Immunohistochemistry (IHC)

For the 81 included skin biopsies, IHC was conducted on about 4µm-thick paraffin sections on heat fixed positively charged slides. Deparaffinization, rehydration and epitope exposure were performed with use of 0.01 M citrate buffer (pH 6.0) for 10 minutes in microwave. Activity of endogenous peroxidase was blocked by 3% hydrogen peroxide incubation for 10 min. All sections were rinsed with phosphate buffer saline (PBS) and incubated for one hour at room temperature with the primary antibodies directed against: monoclonal mouse anti-human Ki67; a cell proliferation marker; (Dako corporation product clone: MIB-1, isotype: IgG1, kappa, ready to use for immunohistochemical staining of formalin-fixed, paraffin-embedded tissues, code: IR626, corresponding to a1002bp Ki67 molecule), and monoclonal mouse anti-human CD31 antibody; a neoangiogenesis and stem cell marker; (Dako corporation product clone: JC70A species, IgG1, kappa, cell culture supernatant dialyzed against 0.05 mol/L Tris-HCl, pH 7.2, and containing 15 mmol/L NaN3, concentrate, dilution 1:100).
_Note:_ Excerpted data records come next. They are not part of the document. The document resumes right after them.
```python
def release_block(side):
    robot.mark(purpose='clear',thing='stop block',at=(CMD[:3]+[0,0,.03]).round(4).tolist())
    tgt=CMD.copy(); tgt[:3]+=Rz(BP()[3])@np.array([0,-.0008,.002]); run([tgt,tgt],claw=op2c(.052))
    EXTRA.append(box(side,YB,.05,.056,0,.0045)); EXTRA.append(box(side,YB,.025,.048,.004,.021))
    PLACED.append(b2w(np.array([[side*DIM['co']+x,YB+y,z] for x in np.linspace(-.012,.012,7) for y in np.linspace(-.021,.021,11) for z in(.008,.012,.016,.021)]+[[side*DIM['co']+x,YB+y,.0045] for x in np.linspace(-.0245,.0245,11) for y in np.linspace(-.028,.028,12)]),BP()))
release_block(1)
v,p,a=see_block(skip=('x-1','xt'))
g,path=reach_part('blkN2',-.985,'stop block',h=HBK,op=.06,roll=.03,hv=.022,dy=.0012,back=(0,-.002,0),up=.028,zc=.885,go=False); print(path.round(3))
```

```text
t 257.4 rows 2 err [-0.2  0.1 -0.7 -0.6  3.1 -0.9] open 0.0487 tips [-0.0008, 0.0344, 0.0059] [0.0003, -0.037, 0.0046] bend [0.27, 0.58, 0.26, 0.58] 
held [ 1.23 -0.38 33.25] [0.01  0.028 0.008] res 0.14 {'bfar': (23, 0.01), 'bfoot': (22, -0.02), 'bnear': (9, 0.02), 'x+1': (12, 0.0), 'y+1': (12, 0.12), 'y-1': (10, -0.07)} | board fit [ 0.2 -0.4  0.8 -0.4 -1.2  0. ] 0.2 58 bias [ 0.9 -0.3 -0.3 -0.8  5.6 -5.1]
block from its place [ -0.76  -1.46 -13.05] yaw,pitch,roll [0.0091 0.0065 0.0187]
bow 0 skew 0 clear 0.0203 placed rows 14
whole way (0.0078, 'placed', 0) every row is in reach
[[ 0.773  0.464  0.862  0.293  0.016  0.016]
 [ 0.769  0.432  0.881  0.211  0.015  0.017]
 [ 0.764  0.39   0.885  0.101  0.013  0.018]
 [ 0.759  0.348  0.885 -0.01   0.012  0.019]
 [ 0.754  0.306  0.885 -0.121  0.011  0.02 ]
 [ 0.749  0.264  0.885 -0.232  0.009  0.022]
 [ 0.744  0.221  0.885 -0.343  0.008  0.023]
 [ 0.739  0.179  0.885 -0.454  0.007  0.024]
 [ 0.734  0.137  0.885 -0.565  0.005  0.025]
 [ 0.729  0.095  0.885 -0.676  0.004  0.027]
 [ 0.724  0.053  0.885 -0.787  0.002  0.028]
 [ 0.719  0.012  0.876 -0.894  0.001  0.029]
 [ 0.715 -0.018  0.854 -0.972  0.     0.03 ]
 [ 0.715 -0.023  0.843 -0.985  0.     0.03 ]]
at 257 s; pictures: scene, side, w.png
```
Standard avidin-biotin-peroxidase technique was applied using diaminobenzidine (DAB, 5 minutes incubation) for visualization and hematoxylin for counterstaining (30 seconds). Appropriate negative controls, consisting of histologic sections processed without the addition of primary antibody, were prepared, along with a positive control sections prepared from tonsillar tissue for CD31, while the basal epidermal cells were considered as an internal positive control for Ki67.